Perplexity AI CEO Denies Rumors Company Is Disintegrating Behind the Scenes

Perplexity AI insists that his company is working well, thank you very much.

In response to the user theory that indicates that the company suffers from a defect because it “does terrible financially”, the CEO of Aravind Srinivas took the home grass to the Hermieh – i. R/Perplexity_ai Subreddit – to record the record straight.

In the original publication that talks about garbage, the user “Noteinghapet”, according to the “campus strategy”, claimed that confusion “has stopped all financing for marketing and partnerships.” They also claimed that the Written Google competitor “is going publicly in the stock market” – a step they have proven “will happen only” if the confusion needs “huge cash injection”.

In addition, the user said they are suspected that the artificial intelligence research company may cut costs in other ways, including that it seems to belong to “automatic mode” regardless of the user’s preference-refer to the drop-down in Perplexity, which, like most other Chatbots, allows users to switch between his fastest and most essential model “deep search”.

Speculation of this type is not unusual once the company reaches an evaluation of billions, as happened in confusion-and the confusion gave people a lot of caffe through a happy search engine for hallucinations in hallucinations, which was highly accused of impersonating.

However, Srinivas chose to respond directly to the peanut gallery.

“The user should not learn a lot to use a product,” the CEO wrote. “This is the motivation with” Auto “. Let artificial intelligence decide for the user if it is a quick answers, or a supporting inquiry to search for a step in the step, or really deep search query.”

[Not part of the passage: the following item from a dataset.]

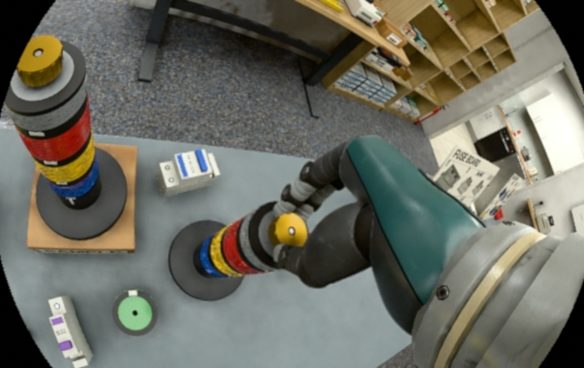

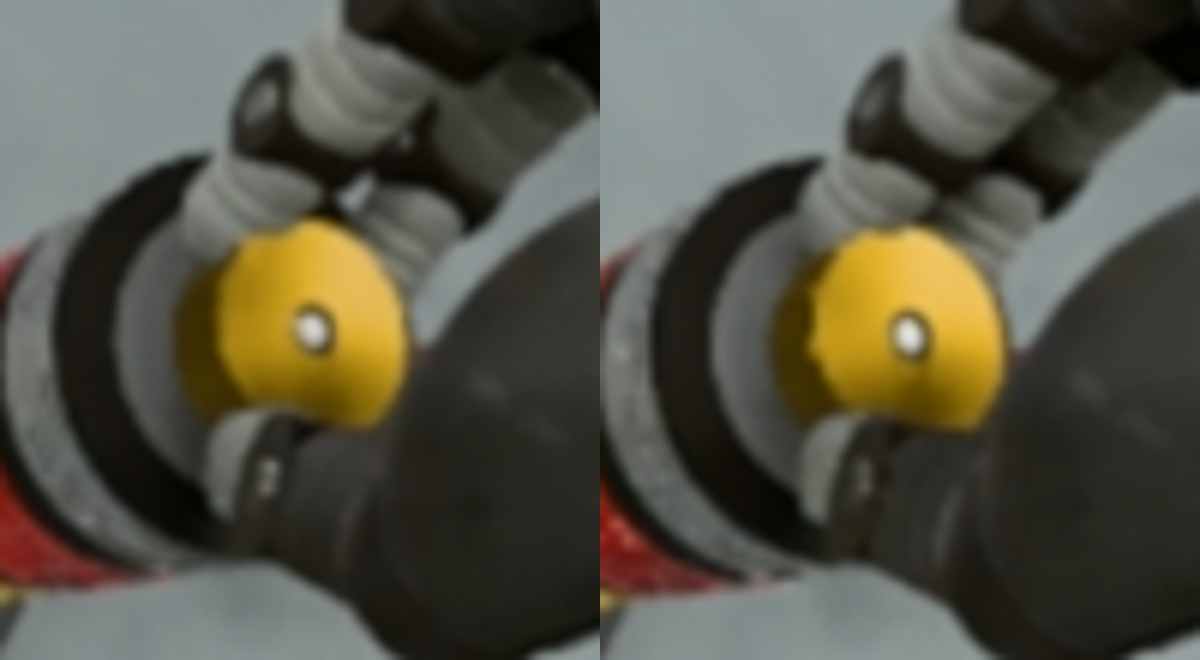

He continued, “Our goal is not to save money and fraud in any way.” “It is real to build a better product with lower chaos and simple specific options for customizing options for deprived and technically enlightened users.”

As for the optional protocol claim that the confusion is “in public”, Srinivas replied that the claim was not correct – and that the company has no plans to make a preliminary general offer (IPO) until at least 2028.

He said: “We have all the funding that we have made, and our revenues are only growing.”

Of course, Srinivas can present a comfortable vision for the future, since many believe that the artificial intelligence bubble is suitable for the explosion. However, the critics’ demands do not bear much water – and the unambiguous response is generally the best way to suppress investors, in any case.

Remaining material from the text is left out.